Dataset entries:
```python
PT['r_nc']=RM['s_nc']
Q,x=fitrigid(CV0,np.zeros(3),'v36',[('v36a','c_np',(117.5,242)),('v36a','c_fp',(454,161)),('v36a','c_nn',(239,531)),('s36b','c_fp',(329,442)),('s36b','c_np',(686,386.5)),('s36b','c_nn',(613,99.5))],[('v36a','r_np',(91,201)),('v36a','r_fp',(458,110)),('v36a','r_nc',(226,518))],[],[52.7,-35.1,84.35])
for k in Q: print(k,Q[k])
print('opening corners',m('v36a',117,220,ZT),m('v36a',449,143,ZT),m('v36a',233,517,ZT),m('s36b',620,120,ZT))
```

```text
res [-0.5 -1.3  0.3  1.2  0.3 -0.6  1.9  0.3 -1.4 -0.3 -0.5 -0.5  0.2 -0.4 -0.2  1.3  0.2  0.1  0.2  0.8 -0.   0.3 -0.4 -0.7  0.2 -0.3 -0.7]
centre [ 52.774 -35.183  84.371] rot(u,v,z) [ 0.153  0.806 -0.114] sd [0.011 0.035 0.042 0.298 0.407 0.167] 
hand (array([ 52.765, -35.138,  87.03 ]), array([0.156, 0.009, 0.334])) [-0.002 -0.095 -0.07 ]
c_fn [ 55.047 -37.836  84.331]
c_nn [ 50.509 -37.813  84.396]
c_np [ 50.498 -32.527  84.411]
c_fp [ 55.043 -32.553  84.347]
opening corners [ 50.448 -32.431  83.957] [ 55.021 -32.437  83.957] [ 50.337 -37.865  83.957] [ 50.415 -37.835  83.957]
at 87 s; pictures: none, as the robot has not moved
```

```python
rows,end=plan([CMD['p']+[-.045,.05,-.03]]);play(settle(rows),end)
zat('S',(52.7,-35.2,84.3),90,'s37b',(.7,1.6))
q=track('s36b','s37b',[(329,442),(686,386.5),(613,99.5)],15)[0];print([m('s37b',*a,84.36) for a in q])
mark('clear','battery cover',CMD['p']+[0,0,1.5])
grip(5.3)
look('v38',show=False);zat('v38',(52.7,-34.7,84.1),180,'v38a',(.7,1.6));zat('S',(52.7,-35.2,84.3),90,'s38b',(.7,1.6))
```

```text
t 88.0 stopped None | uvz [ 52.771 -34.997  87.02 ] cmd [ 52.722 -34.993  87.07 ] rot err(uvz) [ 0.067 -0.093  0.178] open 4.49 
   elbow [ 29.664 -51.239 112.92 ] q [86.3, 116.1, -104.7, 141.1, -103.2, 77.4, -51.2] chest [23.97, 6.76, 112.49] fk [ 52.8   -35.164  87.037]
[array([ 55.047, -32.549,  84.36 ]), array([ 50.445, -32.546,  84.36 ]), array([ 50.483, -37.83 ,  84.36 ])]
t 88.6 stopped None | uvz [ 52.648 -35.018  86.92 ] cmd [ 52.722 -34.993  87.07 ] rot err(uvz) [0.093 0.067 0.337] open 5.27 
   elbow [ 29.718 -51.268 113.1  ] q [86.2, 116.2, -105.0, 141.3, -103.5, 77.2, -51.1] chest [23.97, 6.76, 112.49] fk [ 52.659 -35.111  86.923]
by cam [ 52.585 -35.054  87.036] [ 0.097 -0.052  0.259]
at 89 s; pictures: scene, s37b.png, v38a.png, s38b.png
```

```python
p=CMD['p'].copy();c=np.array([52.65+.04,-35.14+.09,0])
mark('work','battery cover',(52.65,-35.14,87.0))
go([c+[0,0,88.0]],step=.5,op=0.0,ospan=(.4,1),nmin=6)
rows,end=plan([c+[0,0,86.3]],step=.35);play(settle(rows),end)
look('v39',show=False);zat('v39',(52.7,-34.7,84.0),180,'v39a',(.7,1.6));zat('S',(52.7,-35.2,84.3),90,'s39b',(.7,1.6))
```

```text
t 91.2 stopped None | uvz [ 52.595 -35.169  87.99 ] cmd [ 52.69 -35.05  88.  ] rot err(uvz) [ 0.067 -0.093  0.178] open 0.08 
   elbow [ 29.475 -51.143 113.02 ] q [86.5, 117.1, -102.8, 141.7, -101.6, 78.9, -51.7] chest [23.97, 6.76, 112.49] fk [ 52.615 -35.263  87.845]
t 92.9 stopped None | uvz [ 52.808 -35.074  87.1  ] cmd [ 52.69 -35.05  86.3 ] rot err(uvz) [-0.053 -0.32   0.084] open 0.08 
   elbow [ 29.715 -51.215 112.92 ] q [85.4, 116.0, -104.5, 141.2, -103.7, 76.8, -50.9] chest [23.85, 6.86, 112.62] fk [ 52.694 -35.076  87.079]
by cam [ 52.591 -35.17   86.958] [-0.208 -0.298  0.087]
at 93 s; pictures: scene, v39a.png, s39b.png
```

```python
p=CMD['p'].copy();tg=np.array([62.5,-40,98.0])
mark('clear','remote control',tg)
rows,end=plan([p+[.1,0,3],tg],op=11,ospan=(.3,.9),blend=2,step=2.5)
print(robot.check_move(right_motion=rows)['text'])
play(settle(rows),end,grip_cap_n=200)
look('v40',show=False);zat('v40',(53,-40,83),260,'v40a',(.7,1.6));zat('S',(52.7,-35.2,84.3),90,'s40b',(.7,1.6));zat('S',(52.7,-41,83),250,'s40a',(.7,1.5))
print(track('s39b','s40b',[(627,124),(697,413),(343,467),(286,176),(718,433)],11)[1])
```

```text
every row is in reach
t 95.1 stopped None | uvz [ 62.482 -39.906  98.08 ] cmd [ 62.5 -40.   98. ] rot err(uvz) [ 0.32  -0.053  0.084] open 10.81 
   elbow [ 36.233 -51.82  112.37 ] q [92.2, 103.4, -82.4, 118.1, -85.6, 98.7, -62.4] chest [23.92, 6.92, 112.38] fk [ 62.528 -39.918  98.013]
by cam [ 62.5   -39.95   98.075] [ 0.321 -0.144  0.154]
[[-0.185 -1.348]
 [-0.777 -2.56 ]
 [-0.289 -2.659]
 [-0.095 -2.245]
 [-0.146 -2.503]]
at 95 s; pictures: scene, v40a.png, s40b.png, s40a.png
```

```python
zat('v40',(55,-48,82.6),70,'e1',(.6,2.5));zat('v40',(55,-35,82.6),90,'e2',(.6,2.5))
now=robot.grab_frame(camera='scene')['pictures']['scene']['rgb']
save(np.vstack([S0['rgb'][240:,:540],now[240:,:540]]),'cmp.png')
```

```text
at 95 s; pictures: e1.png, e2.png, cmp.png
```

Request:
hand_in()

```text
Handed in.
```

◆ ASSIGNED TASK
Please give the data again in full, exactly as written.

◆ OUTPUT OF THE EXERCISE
```python
PT['r_nc']=RM['s_nc']
Q,x=fitrigid(CV0,np.zeros(3),'v36',[('v36a','c_np',(117.5,242)),('v36a','c_fp',(454,161)),('v36a','c_nn',(239,531)),('s36b','c_fp',(329,442)),('s36b','c_np',(686,386.5)),('s36b','c_nn',(613,99.5))],[('v36a','r_np',(91,201)),('v36a','r_fp',(458,110)),('v36a','r_nc',(226,518))],[],[52.7,-35.1,84.35])
for k in Q: print(k,Q[k])
print('opening corners',m('v36a',117,220,ZT),m('v36a',449,143,ZT),m('v36a',233,517,ZT),m('s36b',620,120,ZT))
```

```text
res [-0.5 -1.3  0.3  1.2  0.3 -0.6  1.9  0.3 -1.4 -0.3 -0.5 -0.5  0.2 -0.4 -0.2  1.3  0.2  0.1  0.2  0.8 -0.   0.3 -0.4 -0.7  0.2 -0.3 -0.7]
centre [ 52.774 -35.183  84.371] rot(u,v,z) [ 0.153  0.806 -0.114] sd [0.011 0.035 0.042 0.298 0.407 0.167] 
hand (array([ 52.765, -35.138,  87.03 ]), array([0.156, 0.009, 0.334])) [-0.002 -0.095 -0.07 ]
c_fn [ 55.047 -37.836  84.331]
c_nn [ 50.509 -37.813  84.396]
c_np [ 50.498 -32.527  84.411]
c_fp [ 55.043 -32.553  84.347]
opening corners [ 50.448 -32.431  83.957] [ 55.021 -32.437  83.957] [ 50.337 -37.865  83.957] [ 50.415 -37.835  83.957]
at 87 s; pictures: none, as the robot has not moved
```

```python
rows,end=plan([CMD['p']+[-.045,.05,-.03]]);play(settle(rows),end)
zat('S',(52.7,-35.2,84.3),90,'s37b',(.7,1.6))
q=track('s36b','s37b',[(329,442),(686,386.5),(613,99.5)],15)[0];print([m('s37b',*a,84.36) for a in q])
mark('clear','battery cover',CMD['p']+[0,0,1.5])
grip(5.3)
look('v38',show=False);zat('v38',(52.7,-34.7,84.1),180,'v38a',(.7,1.6));zat('S',(52.7,-35.2,84.3),90,'s38b',(.7,1.6))
```

```text
t 88.0 stopped None | uvz [ 52.771 -34.997  87.02 ] cmd [ 52.722 -34.993  87.07 ] rot err(uvz) [ 0.067 -0.093  0.178] open 4.49 
   elbow [ 29.664 -51.239 112.92 ] q [86.3, 116.1, -104.7, 141.1, -103.2, 77.4, -51.2] chest [23.97, 6.76, 112.49] fk [ 52.8   -35.164  87.037]
[array([ 55.047, -32.549,  84.36 ]), array([ 50.445, -32.546,  84.36 ]), array([ 50.483, -37.83 ,  84.36 ])]
t 88.6 stopped None | uvz [ 52.648 -35.018  86.92 ] cmd [ 52.722 -34.993  87.07 ] rot err(uvz) [0.093 0.067 0.337] open 5.27 
   elbow [ 29.718 -51.268 113.1  ] q [86.2, 116.2, -105.0, 141.3, -103.5, 77.2, -51.1] chest [23.97, 6.76, 112.49] fk [ 52.659 -35.111  86.923]
by cam [ 52.585 -35.054  87.036] [ 0.097 -0.052  0.259]
at 89 s; pictures: scene, s37b.png, v38a.png, s38b.png
```

```python
p=CMD['p'].copy();c=np.array([52.65+.04,-35.14+.09,0])
mark('work','battery cover',(52.65,-35.14,87.0))
go([c+[0,0,88.0]],step=.5,op=0.0,ospan=(.4,1),nmin=6)
rows,end=plan([c+[0,0,86.3]],step=.35);play(settle(rows),end)
look('v39',show=False);zat('v39',(52.7,-34.7,84.0),180,'v39a',(.7,1.6));zat('S',(52.7,-35.2,84.3),90,'s39b',(.7,1.6))
```

```text
t 91.2 stopped None | uvz [ 52.595 -35.169  87.99 ] cmd [ 52.69 -35.05  88.  ] rot err(uvz) [ 0.067 -0.093  0.178] open 0.08 
   elbow [ 29.475 -51.143 113.02 ] q [86.5, 117.1, -102.8, 141.7, -101.6, 78.9, -51.7] chest [23.97, 6.76, 112.49] fk [ 52.615 -35.263  87.845]
t 92.9 stopped None | uvz [ 52.808 -35.074  87.1  ] cmd [ 52.69 -35.05  86.3 ] rot err(uvz) [-0.053 -0.32   0.084] open 0.08 
   elbow [ 29.715 -51.215 112.92 ] q [85.4, 116.0, -104.5, 141.2, -103.7, 76.8, -50.9] chest [23.85, 6.86, 112.62] fk [ 52.694 -35.076  87.079]
by cam [ 52.591 -35.17   86.958] [-0.208 -0.298  0.087]
at 93 s; pictures: scene, v39a.png, s39b.png
```

```python
p=CMD['p'].copy();tg=np.array([62.5,-40,98.0])
mark('clear','remote control',tg)
rows,end=plan([p+[.1,0,3],tg],op=11,ospan=(.3,.9),blend=2,step=2.5)
print(robot.check_move(right_motion=rows)['text'])
play(settle(rows),end,grip_cap_n=200)
look('v40',show=False);zat('v40',(53,-40,83),260,'v40a',(.7,1.6));zat('S',(52.7,-35.2,84.3),90,'s40b',(.7,1.6));zat('S',(52.7,-41,83),250,'s40a',(.7,1.5))
print(track('s39b','s40b',[(627,124),(697,413),(343,467),(286,176),(718,433)],11)[1])
```

```text
every row is in reach
t 95.1 stopped None | uvz [ 62.482 -39.906  98.08 ] cmd [ 62.5 -40.   98. ] rot err(uvz) [ 0.32  -0.053  0.084] open 10.81 
   elbow [ 36.233 -51.82  112.37 ] q [92.2, 103.4, -82.4, 118.1, -85.6, 98.7, -62.4] chest [23.92, 6.92, 112.38] fk [ 62.528 -39.918  98.013]
by cam [ 62.5   -39.95   98.075] [ 0.321 -0.144  0.154]
[[-0.185 -1.348]
 [-0.777 -2.56 ]
 [-0.289 -2.659]
 [-0.095 -2.245]
 [-0.146 -2.503]]
at 95 s; pictures: scene, v40a.png, s40b.png, s40a.png
```

```python
zat('v40',(55,-48,82.6),70,'e1',(.6,2.5));zat('v40',(55,-35,82.6),90,'e2',(.6,2.5))
now=robot.grab_frame(camera='scene')['pictures']['scene']['rgb']
save(np.vstack([S0['rgb'][240:,:540],now[240:,:540]]),'cmp.png')
```

```text
at 95 s; pictures: e1.png, e2.png, cmp.png
```

Request:
hand_in()

```text
Handed in.
```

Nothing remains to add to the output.